That iconic image depicts Adam and God extending their arms, reaching out to one another, fingers almost touching. Adam, perhaps, receiving the gift of life.
What I recall most about being in that sacred space was a feeling of awe—sacred, sublime, stupefying. The only thing I can compare it to is the birth of my children.
Although many works of art move me, there was a difference between stepping into Grooms’ subway car and standing in the Sistine Chapel, in the presence of Michelangelo.
Knowing something of the backstory adds to the experience. Creating the frescoes, mostly elevated on his back, was so unpleasant that Michelangelo wrote a poem in 1509 about the physical strain of the project and the misery it generated.

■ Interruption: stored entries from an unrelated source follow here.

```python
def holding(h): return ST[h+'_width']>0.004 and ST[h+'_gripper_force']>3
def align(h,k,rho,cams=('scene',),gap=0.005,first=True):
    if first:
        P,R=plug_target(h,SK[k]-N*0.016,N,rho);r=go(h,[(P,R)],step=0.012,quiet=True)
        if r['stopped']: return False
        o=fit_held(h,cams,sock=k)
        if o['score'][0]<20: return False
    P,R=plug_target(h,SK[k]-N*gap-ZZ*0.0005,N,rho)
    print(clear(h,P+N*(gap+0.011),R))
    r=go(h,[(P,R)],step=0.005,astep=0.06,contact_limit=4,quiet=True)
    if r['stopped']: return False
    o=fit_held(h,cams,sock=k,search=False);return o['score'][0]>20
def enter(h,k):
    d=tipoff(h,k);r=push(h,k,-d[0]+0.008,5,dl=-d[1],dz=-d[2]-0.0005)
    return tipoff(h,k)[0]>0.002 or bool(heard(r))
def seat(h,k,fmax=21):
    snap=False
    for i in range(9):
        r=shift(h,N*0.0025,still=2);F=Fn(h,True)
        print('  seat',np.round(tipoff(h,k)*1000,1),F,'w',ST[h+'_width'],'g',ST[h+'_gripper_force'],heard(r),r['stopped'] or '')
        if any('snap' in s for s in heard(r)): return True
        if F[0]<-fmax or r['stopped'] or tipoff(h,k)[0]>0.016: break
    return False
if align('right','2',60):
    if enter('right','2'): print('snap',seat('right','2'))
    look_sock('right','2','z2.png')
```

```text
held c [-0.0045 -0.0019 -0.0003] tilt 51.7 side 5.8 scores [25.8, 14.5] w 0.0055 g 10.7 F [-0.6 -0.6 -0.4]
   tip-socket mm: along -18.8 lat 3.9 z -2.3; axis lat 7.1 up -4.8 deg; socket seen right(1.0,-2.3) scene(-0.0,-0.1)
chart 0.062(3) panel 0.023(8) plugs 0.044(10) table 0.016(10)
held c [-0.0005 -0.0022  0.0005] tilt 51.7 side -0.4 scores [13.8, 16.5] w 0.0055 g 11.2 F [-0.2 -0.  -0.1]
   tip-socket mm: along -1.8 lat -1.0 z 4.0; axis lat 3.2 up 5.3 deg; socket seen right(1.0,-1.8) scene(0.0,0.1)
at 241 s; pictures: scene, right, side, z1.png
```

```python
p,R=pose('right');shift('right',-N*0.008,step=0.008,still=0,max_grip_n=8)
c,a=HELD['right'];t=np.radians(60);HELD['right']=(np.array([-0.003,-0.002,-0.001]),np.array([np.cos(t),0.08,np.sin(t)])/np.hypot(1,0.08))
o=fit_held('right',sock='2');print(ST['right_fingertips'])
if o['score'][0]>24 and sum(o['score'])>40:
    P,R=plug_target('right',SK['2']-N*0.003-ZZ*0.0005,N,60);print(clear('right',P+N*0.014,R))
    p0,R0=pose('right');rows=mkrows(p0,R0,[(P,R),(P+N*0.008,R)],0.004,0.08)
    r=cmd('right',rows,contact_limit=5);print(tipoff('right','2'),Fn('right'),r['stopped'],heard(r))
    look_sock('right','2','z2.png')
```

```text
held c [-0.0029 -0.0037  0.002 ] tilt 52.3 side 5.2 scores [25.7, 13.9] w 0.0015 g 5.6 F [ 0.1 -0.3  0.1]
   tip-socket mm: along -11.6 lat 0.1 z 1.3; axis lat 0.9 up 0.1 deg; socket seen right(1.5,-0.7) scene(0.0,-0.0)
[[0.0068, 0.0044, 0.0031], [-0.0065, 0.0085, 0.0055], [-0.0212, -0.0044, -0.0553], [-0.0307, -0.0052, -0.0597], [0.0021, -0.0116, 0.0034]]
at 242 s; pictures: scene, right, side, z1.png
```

Here are just a few lines:
My haunches are grinding
into my guts,
my poor ass strains to work
as a counterweight,
every gesture I make is
blind and aimless.
My skin hangs loose below
me, my spine’s
all knotted from folding over itself.
I’m bent taut as a Syrian
bow
His misery was a labor of love—the agony and the ecstasy, as Irving Stone entitled his classic biographical novel about Michelangelo.
Although most mortals will never reach his height of achievement, many will experience the struggle involved in completing a demanding undertaking born of passion, no matter how big or small, whether public or private.
And, just maybe in the end when pain transforms into relief, they will feel the hand of God reaching out.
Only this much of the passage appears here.